ALS, GIS, GRL, digitalization, forest operations, modelling, planning system.

Abstract:

Modern computerized planning systems are necessary for wood procurement of forest industry in the near future. The purpose of this study was to examine if planning of wood harvesting from peat land thinning could be digitized by GIS, when the success criterion is a rut formation in stands caused by harvesting machinery: 1) a maximum rut depth and/or 2) the percentage of formatted rut of total strip road length. The aim was to develop the computational model of rut formation for stand selection in summertime harvesting. The variables of the model described harvesting conditions, which are usually measured using field measurements. It was also aimed that this manual work could be replaced by utilizing digitized geographical information. To perform the study, harvesting conditions, as well as harvesting results including the rut formation were collected in each stand. The forwarding distance, thickness of peat layer and a depth to the groundwater table had a significant effect on the rut formation. Furthermore, the carrying capacity class of harvesting machinery, the quality of brush mat, trees’ stumps, and bends on strip road network contributed to the depth of ruts.
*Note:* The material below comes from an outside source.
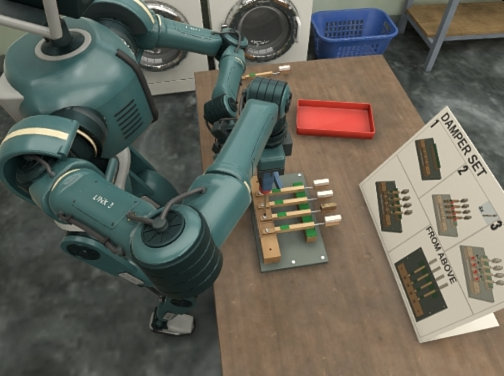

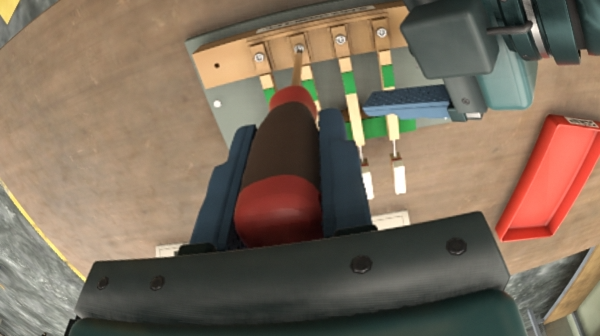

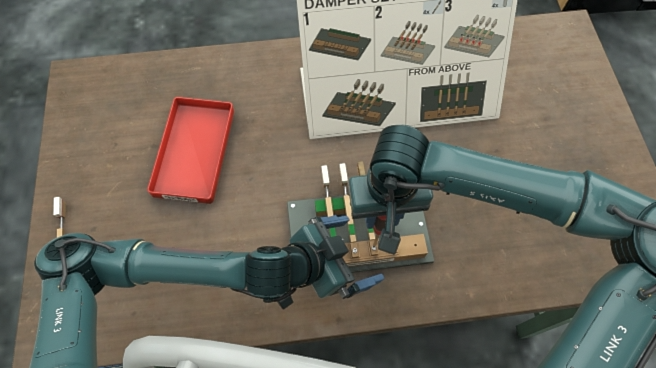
The rut formation was correlated witha laser pulse density returning from the vegetation (2×2 m raster)and the ground height model (2×2 m) produced by an airborne laser scanning. The height information and the groundwater data were combined as a new independent variable, because the model of maximum rut depth was statistically more significant and, consequently, the stand selection was more reliable. However, on the basis of the study results, the use of airborne laser scanning for digitization of enterprise resource planning systems requires manual support of the field measurements for reliable wood harvesting operations of peat land thinnings. Even with decision support of manual field measurements 14% of stand selections would have been wrong. Besides, harvesting machinery with a low nominal ground pressure (<30 kPa) is necessary for successful harvesting operations.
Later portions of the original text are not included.